Gaming Video Cards for a Steal: The GeForce GTX 560 & Radeon HD 6870 at $150

Aliens vs Predator uses many DirectX 11 features for cards that can support them.  This includes tessellation, like the other DX11 games tested, and other lighting and anti-aliasing effects.  With everything maxed out, but GPUs are unplayable.  The 6870 is almost playable, but there were a couple of times in the timedemo when the framerate dropped to the low 20's which translated into slight stuttering.  The GTX 560 was further off the playability mark by being over 25% slower on average.

Disabling MSAA and makes AvP playable again on both cards, with the GTX 560 back to competitiveness with the 6870.  It's still a little behind, but both GPUs essentially perform the same with these settings.  MSAA seems to have a bigger performance penalty with the GTX 560 in AvP.

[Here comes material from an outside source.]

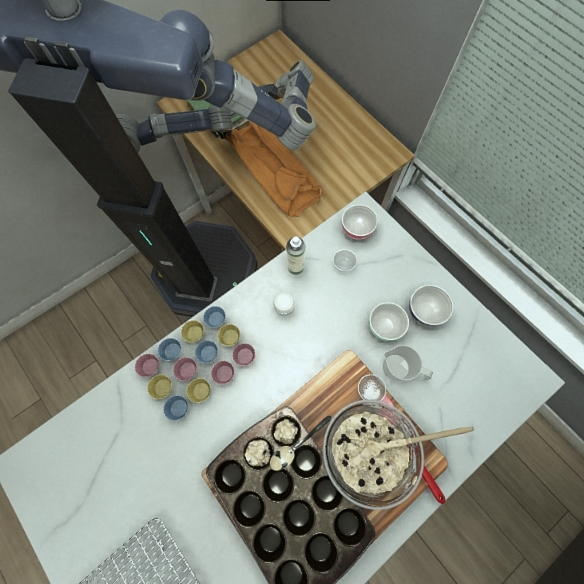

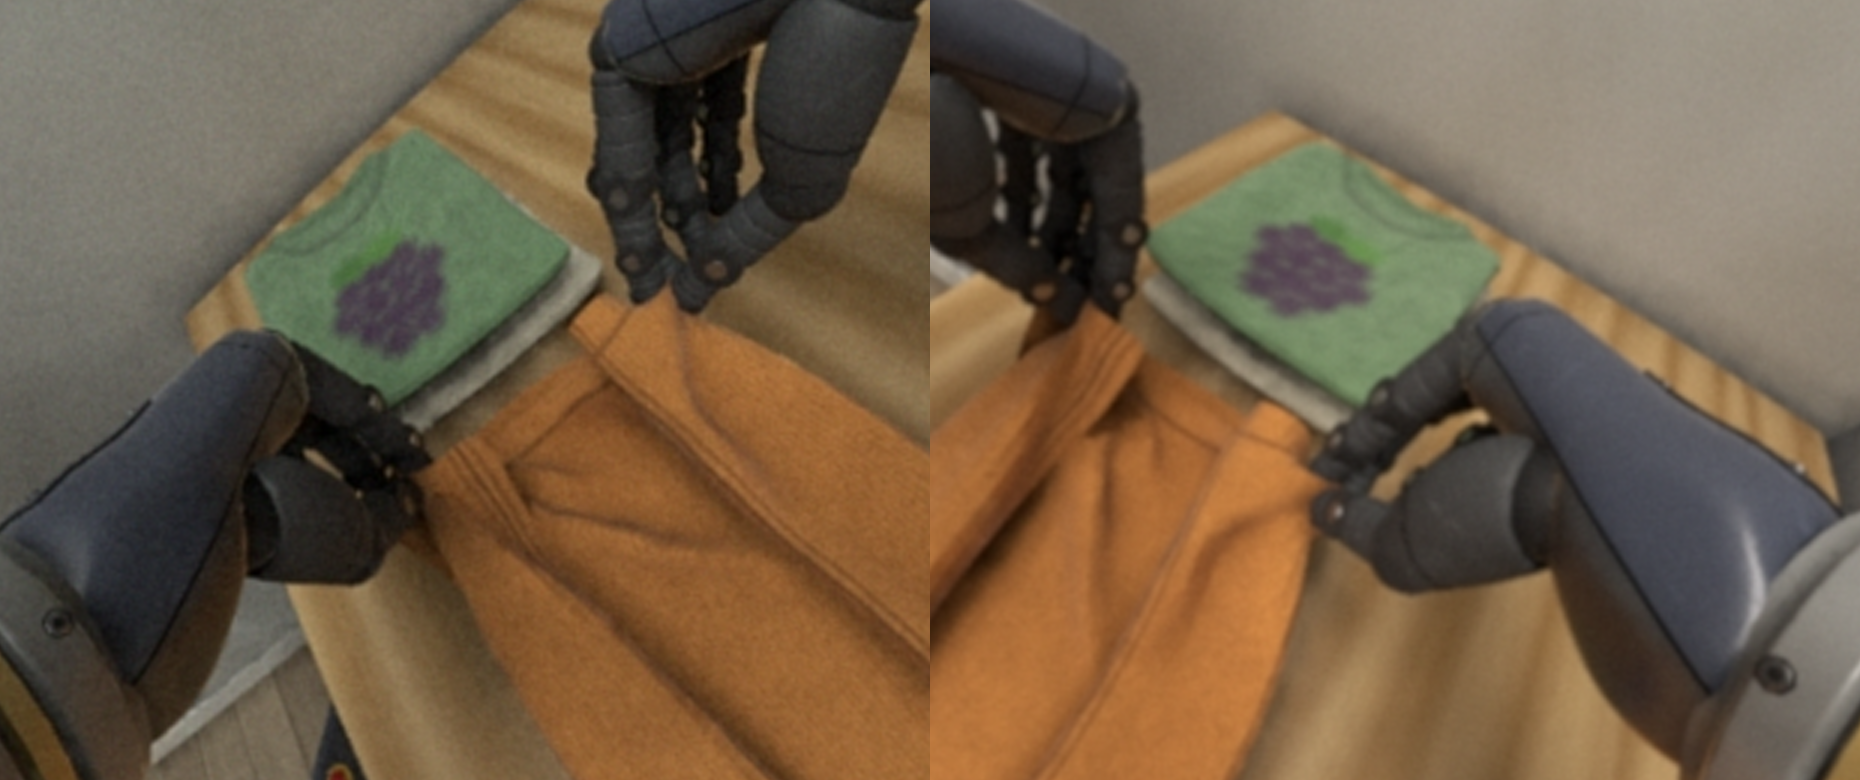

S.T.A.L.K.E.R. Call of Pripyat uses the XRAY 1.6 game engine which offers a wide range of DirectX support, version 8 through 11.  It does support tessellation and its implementation results in a lot of realistic looking buildings and scenery.  And to help create a scary ambiance, lots of dynamic lighting effects are used.  Maxing out all of the settings, both the 6870 and GTX 560 are easily playable with minimum framerates on both cards around 40fps.  The GTX 560 came out ahead by 9%.